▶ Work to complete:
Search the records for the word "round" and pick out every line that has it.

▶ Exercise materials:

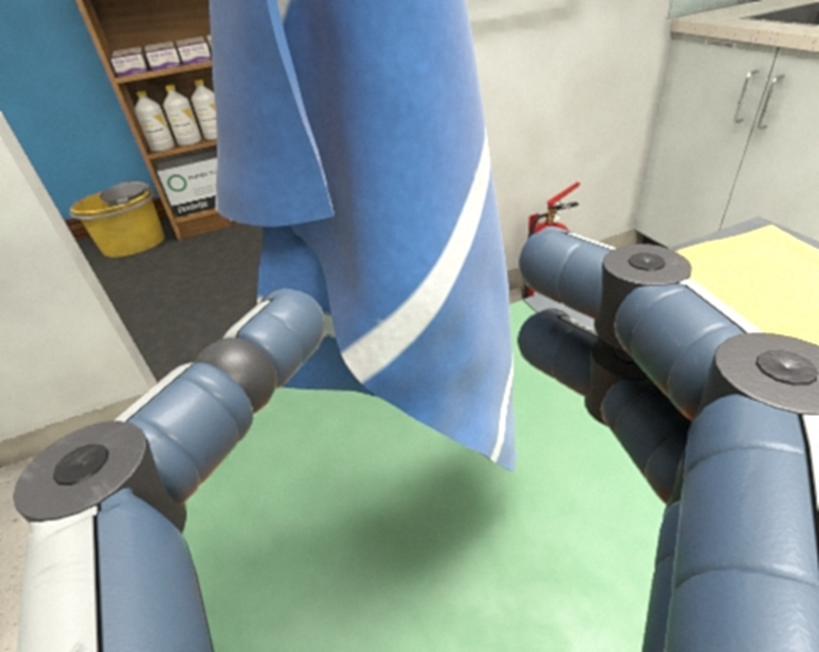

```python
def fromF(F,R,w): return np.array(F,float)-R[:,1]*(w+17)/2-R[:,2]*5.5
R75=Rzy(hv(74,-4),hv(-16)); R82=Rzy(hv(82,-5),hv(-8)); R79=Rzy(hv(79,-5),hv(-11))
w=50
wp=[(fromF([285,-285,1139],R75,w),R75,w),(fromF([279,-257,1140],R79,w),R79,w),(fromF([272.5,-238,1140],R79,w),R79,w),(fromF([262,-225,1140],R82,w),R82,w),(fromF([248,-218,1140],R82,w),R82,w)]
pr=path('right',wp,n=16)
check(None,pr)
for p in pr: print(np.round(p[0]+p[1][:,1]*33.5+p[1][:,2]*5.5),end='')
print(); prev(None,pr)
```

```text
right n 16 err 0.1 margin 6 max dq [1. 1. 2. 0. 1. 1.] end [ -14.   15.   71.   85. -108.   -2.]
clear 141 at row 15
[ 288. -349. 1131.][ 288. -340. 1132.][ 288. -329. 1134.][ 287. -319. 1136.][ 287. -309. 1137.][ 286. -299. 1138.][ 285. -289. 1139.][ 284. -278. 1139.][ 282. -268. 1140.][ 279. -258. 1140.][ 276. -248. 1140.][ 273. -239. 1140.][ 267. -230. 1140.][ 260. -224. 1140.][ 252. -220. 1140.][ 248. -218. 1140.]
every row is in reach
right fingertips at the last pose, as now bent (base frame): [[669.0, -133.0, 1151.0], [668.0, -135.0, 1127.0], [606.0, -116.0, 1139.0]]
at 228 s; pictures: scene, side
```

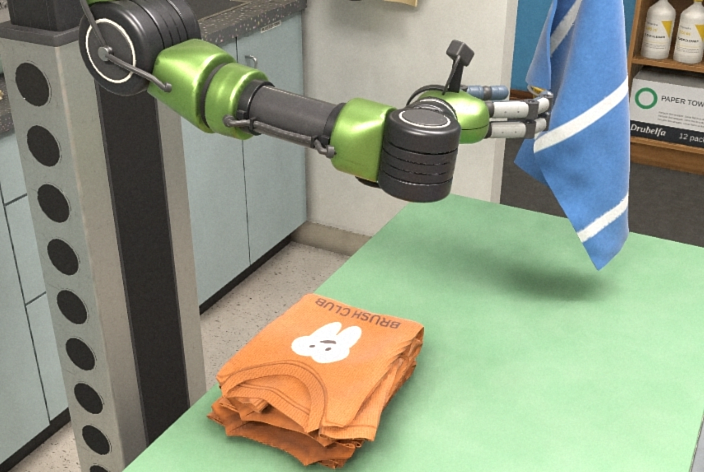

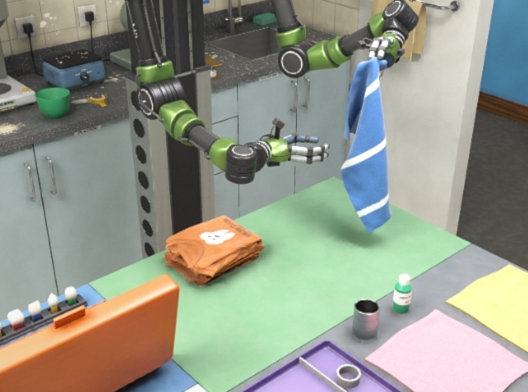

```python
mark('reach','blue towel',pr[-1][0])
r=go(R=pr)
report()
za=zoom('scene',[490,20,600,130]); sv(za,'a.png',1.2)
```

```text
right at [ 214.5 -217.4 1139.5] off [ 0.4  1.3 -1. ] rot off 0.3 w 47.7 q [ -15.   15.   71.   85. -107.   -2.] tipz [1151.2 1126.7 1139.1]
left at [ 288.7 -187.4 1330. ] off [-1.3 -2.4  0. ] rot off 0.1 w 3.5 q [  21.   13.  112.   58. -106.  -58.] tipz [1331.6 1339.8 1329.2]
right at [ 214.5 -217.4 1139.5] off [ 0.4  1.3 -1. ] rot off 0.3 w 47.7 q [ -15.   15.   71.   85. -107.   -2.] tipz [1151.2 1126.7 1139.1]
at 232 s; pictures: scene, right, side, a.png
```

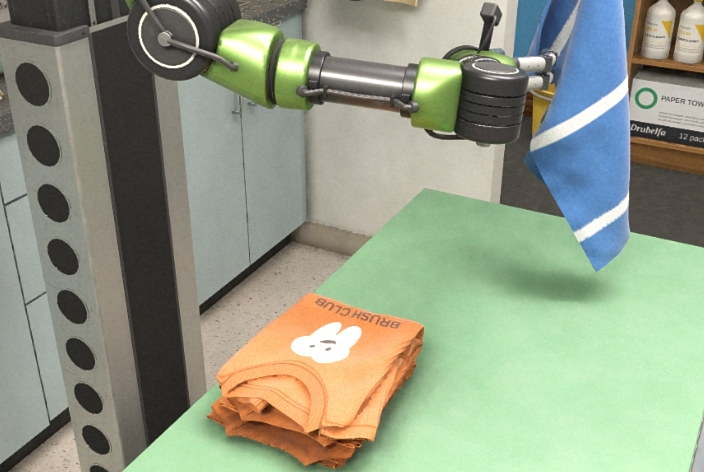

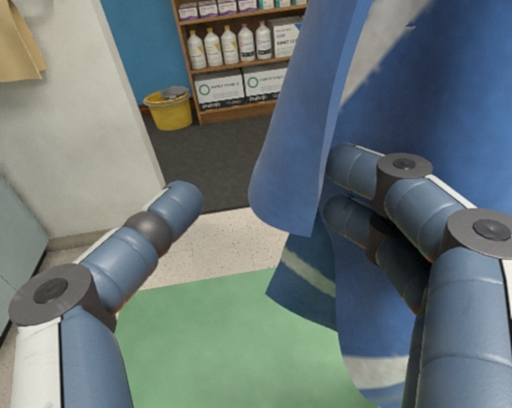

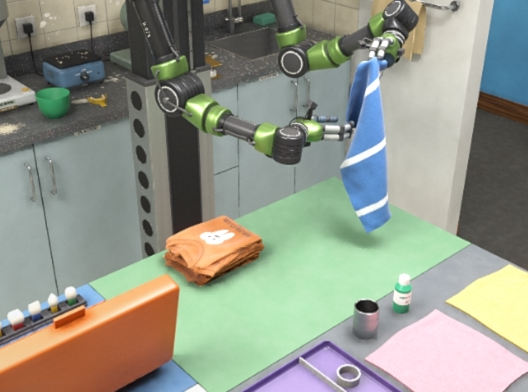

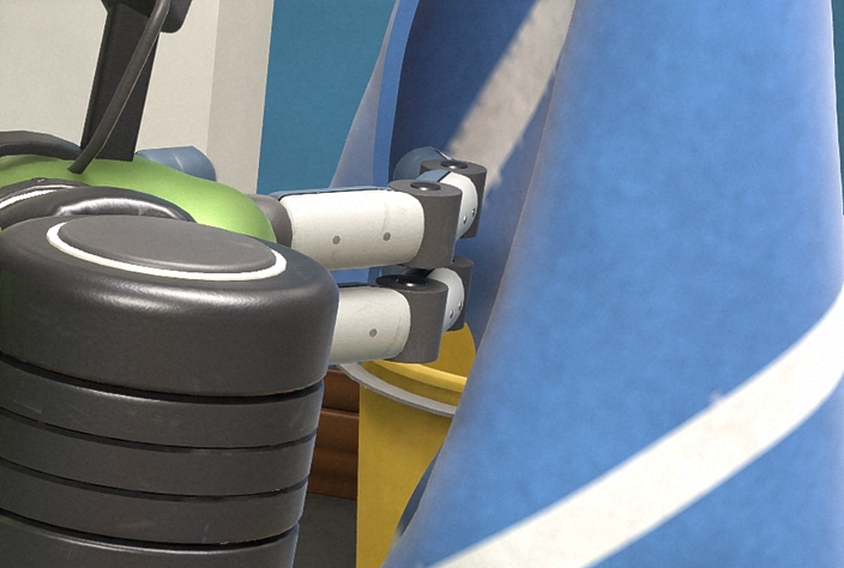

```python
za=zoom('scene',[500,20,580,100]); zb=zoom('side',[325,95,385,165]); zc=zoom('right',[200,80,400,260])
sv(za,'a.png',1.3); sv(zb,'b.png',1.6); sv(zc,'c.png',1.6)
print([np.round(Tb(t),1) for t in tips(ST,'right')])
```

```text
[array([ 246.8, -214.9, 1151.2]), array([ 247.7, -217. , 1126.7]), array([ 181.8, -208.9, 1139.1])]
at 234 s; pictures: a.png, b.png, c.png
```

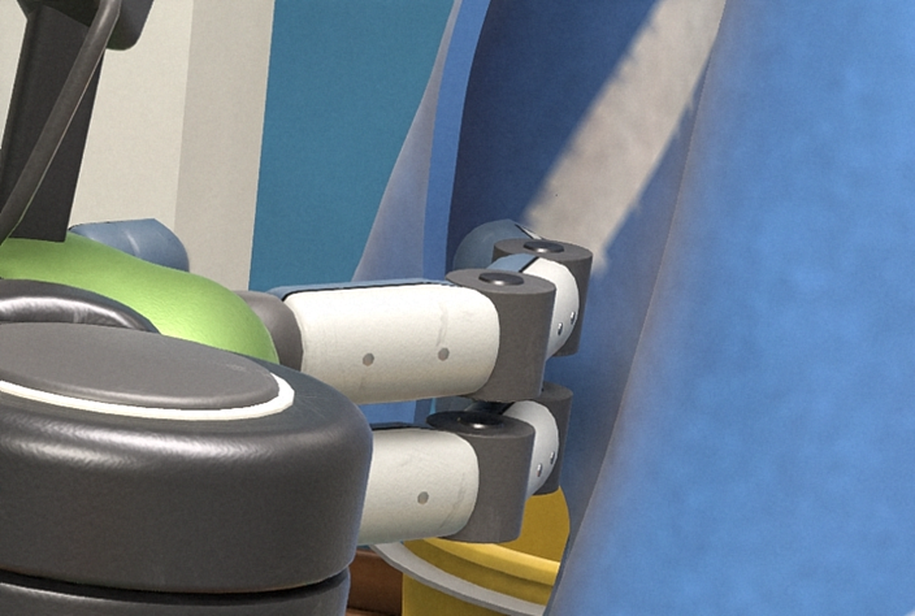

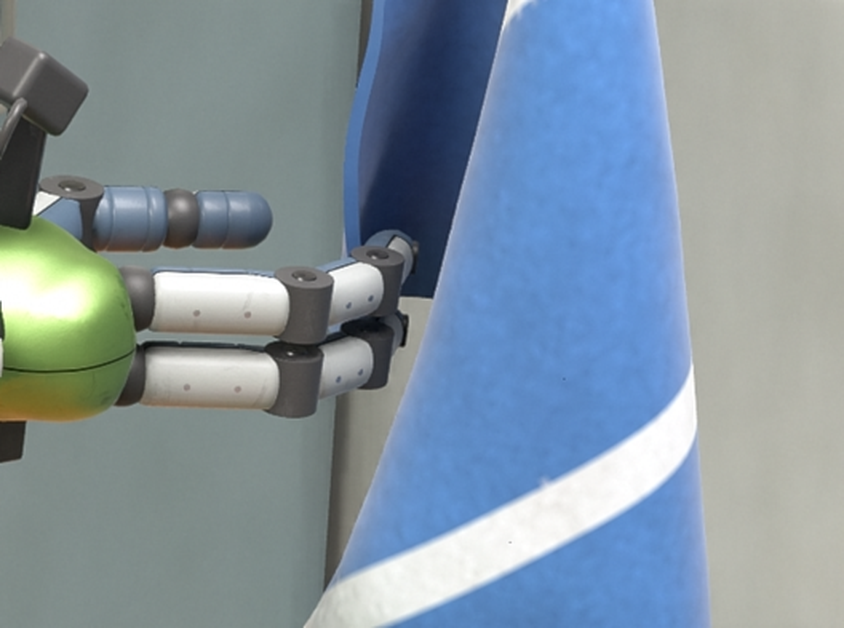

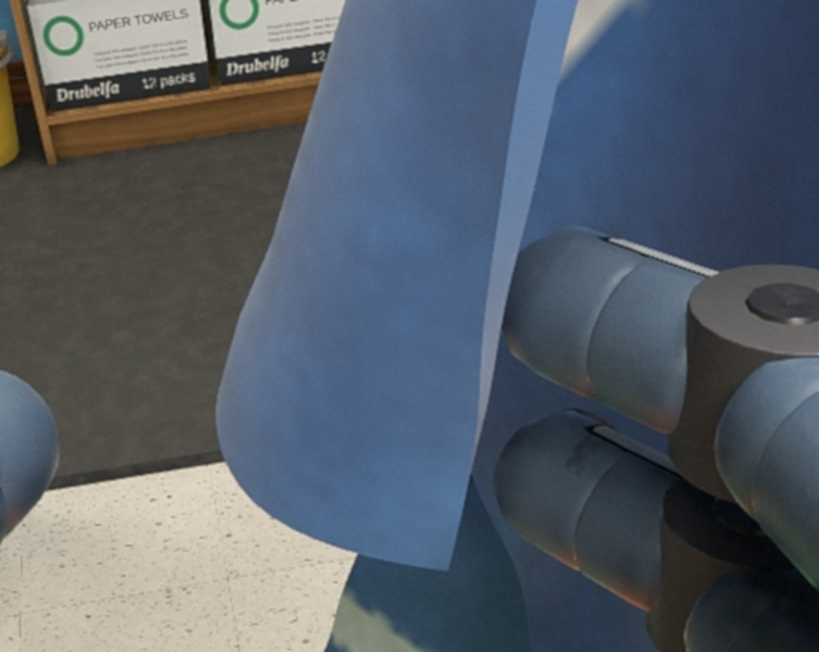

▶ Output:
for p in pr: print(np.round(p[0]+p[1][:,1]*33.5+p[1][:,2]*5.5),end='')
print([np.round(Tb(t),1) for t in tips(ST,'right')])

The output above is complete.